The velocity is perpendicular to the radius. It is tangent to the circle which is 2 pi R around.
To find the linear velocity of Earth, we need to determine the distance it travels in one hour. Here's how you can calculate it:
Step 1: Find the distance Earth travels in one day:
We know that Earth orbits the sun at an average distance of about 150 million kilometers every 365.2564 mean solar days. So, the distance Earth travels in one day can be calculated by dividing the total distance by the number of days in a year:
Distance traveled in one day = (150 million km) / (365.2564 days)

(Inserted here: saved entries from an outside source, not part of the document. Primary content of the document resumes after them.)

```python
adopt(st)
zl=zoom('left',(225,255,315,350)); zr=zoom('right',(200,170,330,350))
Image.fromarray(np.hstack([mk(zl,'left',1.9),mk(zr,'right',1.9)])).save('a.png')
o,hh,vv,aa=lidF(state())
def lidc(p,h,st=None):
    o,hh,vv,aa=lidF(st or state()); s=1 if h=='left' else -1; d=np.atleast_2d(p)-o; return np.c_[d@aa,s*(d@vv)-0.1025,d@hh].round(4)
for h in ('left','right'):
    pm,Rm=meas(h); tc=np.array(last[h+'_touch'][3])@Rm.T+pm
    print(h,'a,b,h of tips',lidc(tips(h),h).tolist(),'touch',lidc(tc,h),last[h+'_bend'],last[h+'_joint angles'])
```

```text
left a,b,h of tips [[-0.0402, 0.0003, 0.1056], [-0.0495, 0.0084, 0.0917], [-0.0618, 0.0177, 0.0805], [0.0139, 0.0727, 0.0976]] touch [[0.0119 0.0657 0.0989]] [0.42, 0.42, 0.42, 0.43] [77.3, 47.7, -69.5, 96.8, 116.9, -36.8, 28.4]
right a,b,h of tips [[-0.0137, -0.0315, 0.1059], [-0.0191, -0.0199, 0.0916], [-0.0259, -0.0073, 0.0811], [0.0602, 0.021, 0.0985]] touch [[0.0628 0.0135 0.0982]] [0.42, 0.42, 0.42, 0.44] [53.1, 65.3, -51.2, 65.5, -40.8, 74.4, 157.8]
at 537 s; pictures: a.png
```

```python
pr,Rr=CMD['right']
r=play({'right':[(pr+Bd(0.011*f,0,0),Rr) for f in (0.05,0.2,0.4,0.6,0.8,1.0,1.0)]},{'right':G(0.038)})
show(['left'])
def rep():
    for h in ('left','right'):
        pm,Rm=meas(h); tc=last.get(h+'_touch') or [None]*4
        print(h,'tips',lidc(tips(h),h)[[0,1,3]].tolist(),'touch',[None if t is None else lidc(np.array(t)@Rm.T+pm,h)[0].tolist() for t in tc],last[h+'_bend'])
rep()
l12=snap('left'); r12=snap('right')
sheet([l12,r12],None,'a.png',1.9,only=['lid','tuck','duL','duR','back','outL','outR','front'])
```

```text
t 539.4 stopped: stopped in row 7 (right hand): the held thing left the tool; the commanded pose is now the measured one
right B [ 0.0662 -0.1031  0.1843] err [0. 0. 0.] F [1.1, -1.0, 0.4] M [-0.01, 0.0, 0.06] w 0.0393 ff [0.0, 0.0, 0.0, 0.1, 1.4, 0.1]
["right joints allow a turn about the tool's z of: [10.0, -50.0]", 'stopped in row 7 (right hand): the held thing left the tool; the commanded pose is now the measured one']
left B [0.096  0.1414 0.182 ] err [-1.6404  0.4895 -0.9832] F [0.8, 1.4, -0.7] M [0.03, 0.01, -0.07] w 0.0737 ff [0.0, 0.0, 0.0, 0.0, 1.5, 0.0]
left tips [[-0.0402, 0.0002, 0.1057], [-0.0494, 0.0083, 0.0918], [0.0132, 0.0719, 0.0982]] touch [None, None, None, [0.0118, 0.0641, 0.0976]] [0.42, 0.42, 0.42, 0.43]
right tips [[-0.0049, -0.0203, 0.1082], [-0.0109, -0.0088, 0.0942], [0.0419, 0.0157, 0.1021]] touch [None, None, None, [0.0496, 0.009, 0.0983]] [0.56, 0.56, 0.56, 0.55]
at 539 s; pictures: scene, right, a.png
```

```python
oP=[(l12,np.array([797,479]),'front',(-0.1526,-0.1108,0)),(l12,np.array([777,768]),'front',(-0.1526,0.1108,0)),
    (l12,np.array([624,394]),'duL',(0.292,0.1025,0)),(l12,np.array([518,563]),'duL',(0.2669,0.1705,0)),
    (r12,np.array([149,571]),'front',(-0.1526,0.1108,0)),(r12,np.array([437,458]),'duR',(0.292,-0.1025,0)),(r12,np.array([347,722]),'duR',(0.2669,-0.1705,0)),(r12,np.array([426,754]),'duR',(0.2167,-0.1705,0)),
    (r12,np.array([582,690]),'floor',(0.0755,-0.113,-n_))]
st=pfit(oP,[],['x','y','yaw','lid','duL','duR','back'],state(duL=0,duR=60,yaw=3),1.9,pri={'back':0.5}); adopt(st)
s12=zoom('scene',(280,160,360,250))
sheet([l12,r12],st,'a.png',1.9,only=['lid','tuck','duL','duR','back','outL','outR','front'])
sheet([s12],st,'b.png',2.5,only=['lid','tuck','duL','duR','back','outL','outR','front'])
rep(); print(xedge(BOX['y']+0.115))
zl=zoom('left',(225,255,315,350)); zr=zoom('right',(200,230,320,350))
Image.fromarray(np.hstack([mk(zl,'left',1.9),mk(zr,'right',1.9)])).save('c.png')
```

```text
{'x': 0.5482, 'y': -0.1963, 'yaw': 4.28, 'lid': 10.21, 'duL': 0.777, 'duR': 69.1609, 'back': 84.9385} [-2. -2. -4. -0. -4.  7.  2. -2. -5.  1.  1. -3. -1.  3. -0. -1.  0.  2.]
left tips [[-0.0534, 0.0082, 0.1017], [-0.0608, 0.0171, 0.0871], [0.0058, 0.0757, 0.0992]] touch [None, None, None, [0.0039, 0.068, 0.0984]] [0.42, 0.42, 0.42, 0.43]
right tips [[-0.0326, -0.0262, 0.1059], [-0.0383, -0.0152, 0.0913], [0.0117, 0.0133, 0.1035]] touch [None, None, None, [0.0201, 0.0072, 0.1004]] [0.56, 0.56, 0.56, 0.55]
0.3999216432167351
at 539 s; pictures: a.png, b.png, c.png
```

Step 2: Convert the distance to kilometers per hour:
To find the linear velocity of Earth in kilometers per hour, we need to calculate the distance traveled in one hour. Since there are 24 hours in a day, we divide the distance traveled in one day by 24:
Distance traveled in one hour = (Distance traveled in one day) / 24
Now, let's calculate the linear velocity of Earth in kilometers per hour:
Distance traveled in one day = (150 million km) / (365.2564 days) ≈ 410,190 km
Distance traveled in one hour = (Distance traveled in one day) / 24 ≈ 17,091.25 km
Therefore, the linear velocity of Earth is approximately 17,091.25 kilometers per hour.